Personal information
- Full name: John Henry Hamlyn Whitty
- Born: 4 February 1910 Sydney, New South Wales, Australia
- Died: 23 October 1944 (aged 34) Vicchio, Tuscany, Italy
- Batting: Right-handed
- Bowling: Right-arm

Career statistics
| Competition | First-class |
| Matches | 1 |
| Runs scored | 23 |
| Batting average | 11.50 |
| 100s/50s | 0/0 |
| Top score | 22 |
| Balls bowled | 126 |
| Wickets | 4 |
| Bowling average | 11.50 |
| 5 wickets in innings | 0 |
| 10 wickets in match | 0 |
| Best bowling | 2/19 |
| Catches/stumpings | 0/– |
- Source: Cricinfo, 23 May 2019

= John Whitty (cricketer) =

Australian-born English cricketer and British Army officer

John Henry Hamlyn Whitty (4 February 1910 – 23 October 1944) was an Australian-born English first-class cricketer and British Army officer. Enlisting in the Queen's Own Royal West Kent Regiment in 1931, Whitty served with the regiment during the 1936–1939 Arab Revolt, during which he was awarded the Military Cross. He later served during the Second World War, during which he was wounded in action at Dunkirk. Later in the war he served in North Africa, where he was considered by Field Marshal Montgomery as the best field commander in the Eighth Army. Following service in North Africa, Whitty fought in the Italian Campaign, during which he was awarded the Distinguished Service Order, before being killed in October 1944 after stepping on a landmine. During his military career, he also played first-class cricket for the British Army cricket team.

==Early life==
Whitty was born in Sydney to Hamlyn Henry Whitty and his wife, Marguerite. In December 1922 he moved with his parents to England, where he was educated at Clifton College. While at Clifton he was a member of the Clifton College contingent of the Officers' Training Corps.

==Military career==
After leaving Clifton, he decided upon a career in the British Army, but was placed on the Supplementary Reserve, where he held the rank of second lieutenant.
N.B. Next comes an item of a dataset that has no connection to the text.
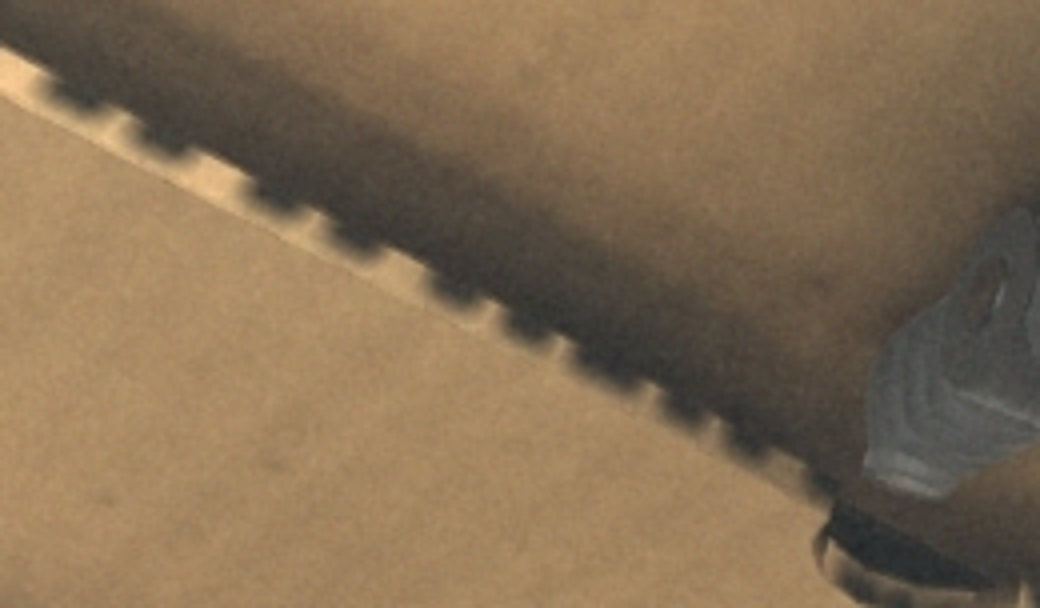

He accepted a commission into the Queen's Own Royal West Kent Regiment as a lieutenant in February 1931, having been on the Supplementary Reserve. In 1936, he made a single appearance in first-class cricket for the British Army cricket team against Cambridge University at Fenner's. Batting twice in the match, he was dismissed for a single run by John Cameron, while in their second innings he was dismissed by the same bowler for 22. With the ball, he dismissed Allan White and John Pawle in the Cambridge first innings, taking figures of 2 for 19, while in their second innings he dismissed Norman Yardley and Hugh Bartlett, taking figures of 2 for 27. An all-round sportsman, beside playing cricket for the army, he also football, golf and rugby union for the army. He married Sheila Hope in 1937, with the couple having two children and residing at Seaford, Sussex.

He was posted to Palestine on peacekeeping duties in 1938 and saw action there during the Arab Revolt. On 14 May 1938, he was slightly injured in a car accident during a night advance on Tamra. Despite this, he remained on the front line and led an advance during the early afternoon on the same day. When he received word that a private was missing, Whitty, alongside Captain Kelleher and Private Parkin, searched for the missing private under heavy enemy fire and eventually found him, returning him safely to cover. For these actions he was awarded the Military Cross in August 1938. He was promoted to the rank of captain in February 1939.

At the outbreak of the Second World War, Whitty was sent to France with the British Expeditionary Force, as part of the 132nd Infantry Brigade. During the retreat to Dunkirk, he was wounded in the chest and shoulder. Shortly thereafter he was picked up by an ambulance and taken to a makeshift hospital in Dunkirk, before being evacuated to a hospital ship and returned to England, where he spent 21 days recovering from his wounds in hospital at Dover. Upon recovering, he returned to service and was later sent to North Africa, where he took part in the Battle of El Alamein. During his service in North Africa he was placed in command of the 5th (Territorial Battalion) within the West Kent Regiment, at which point he was promoted to the temporary rank of lieutenant colonel. He was described by Field Marshal Montgomery as "the best field commander in the Eighth Army".

After North Africa, Whitty received further training, before taking part in the Italian Campaign. Within one month of being posted to Italy, he was awarded the Distinguished Service Order during an attack on Romagnoli in November 1943, in which he led from the front while being exposed to significant enemy fire.

Whitty was killed on 23 October 1944 when he stepped on a mine in the Italian town of Vicchio. He was buried at the Florence War Cemetery. Whitty was survived by his wife and their two children.